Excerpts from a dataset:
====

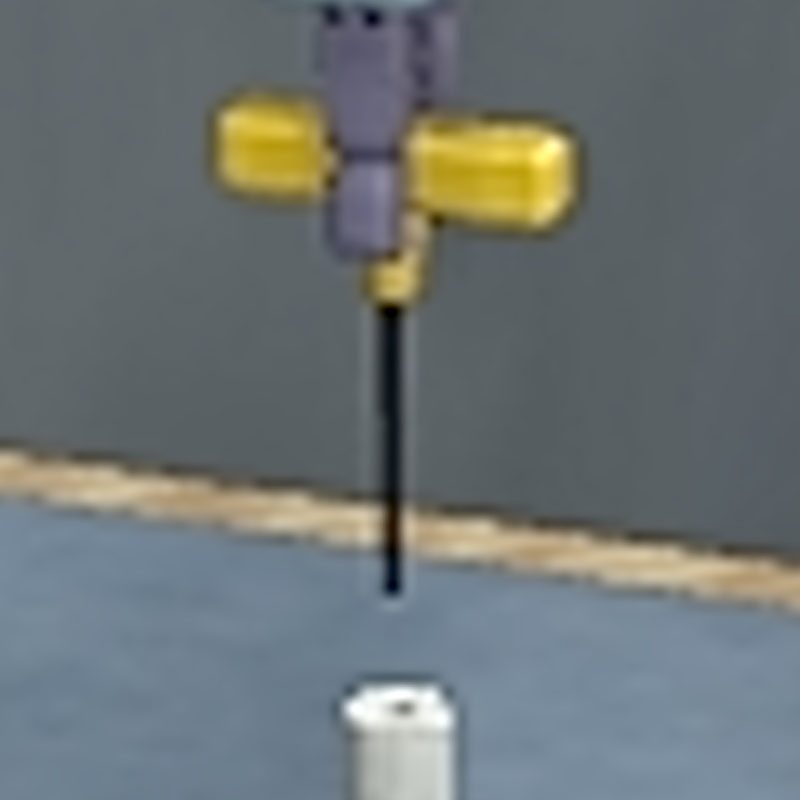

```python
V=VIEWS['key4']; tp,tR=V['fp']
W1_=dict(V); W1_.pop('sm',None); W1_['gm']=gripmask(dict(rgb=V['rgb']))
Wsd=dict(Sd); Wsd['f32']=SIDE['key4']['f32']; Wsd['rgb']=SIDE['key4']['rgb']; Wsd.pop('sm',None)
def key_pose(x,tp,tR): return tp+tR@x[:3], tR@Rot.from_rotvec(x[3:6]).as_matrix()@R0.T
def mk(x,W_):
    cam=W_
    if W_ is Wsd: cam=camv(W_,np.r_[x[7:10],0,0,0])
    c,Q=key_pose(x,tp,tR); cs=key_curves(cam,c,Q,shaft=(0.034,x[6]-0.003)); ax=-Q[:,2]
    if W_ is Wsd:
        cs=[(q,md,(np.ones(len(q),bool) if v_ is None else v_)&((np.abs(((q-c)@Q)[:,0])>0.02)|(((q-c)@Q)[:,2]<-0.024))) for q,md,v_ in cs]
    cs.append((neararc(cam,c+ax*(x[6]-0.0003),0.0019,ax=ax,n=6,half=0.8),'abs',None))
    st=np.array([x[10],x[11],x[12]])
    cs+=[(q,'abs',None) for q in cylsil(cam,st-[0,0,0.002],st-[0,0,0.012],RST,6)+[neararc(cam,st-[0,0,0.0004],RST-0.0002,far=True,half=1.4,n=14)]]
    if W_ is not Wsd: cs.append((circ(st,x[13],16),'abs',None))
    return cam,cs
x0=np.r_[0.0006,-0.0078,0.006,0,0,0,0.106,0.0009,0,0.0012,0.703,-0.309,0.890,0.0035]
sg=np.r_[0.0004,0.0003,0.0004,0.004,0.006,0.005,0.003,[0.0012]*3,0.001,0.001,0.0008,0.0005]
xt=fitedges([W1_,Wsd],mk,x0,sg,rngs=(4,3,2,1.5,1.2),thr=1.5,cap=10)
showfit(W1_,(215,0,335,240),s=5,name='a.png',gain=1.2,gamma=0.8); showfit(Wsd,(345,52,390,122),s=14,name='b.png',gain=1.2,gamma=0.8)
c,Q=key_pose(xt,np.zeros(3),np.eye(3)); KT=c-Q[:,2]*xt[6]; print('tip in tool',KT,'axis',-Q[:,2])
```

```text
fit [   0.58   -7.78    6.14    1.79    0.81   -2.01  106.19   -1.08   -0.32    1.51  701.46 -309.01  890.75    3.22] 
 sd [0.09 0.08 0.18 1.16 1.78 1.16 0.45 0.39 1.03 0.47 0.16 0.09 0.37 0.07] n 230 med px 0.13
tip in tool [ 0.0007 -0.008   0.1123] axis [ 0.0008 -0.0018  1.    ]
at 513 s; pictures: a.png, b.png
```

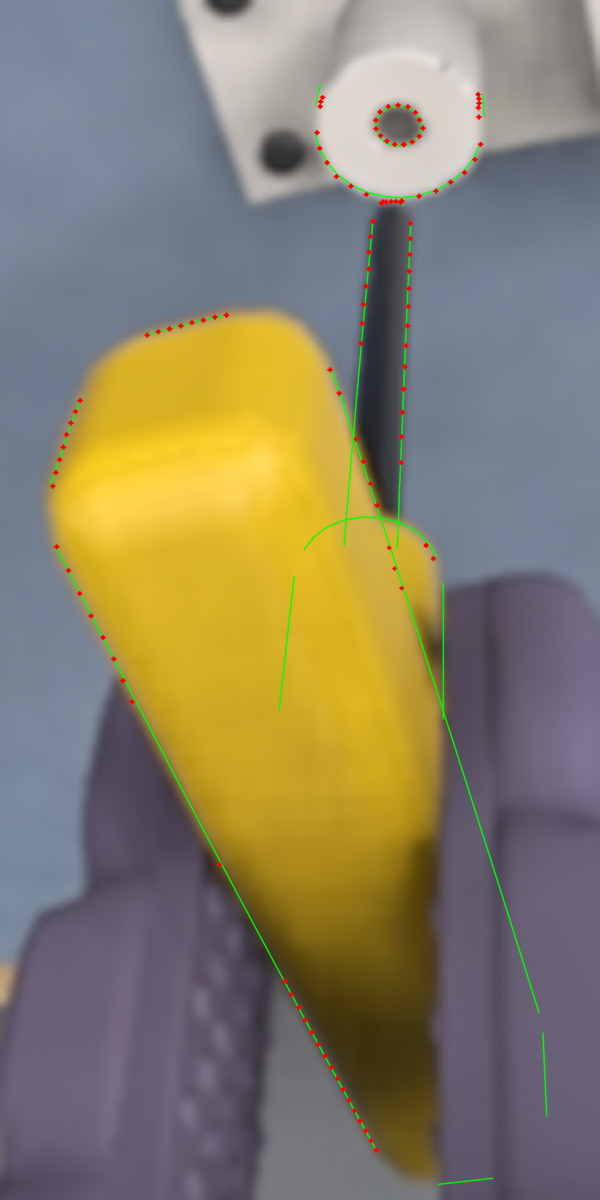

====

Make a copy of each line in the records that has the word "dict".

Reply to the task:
W1_=dict(V); W1_.pop('sm',None); W1_['gm']=gripmask(dict(rgb=V['rgb']))
Wsd=dict(Sd); Wsd['f32']=SIDE['key4']['f32']; Wsd['rgb']=SIDE['key4']['rgb']; Wsd.pop('sm',None)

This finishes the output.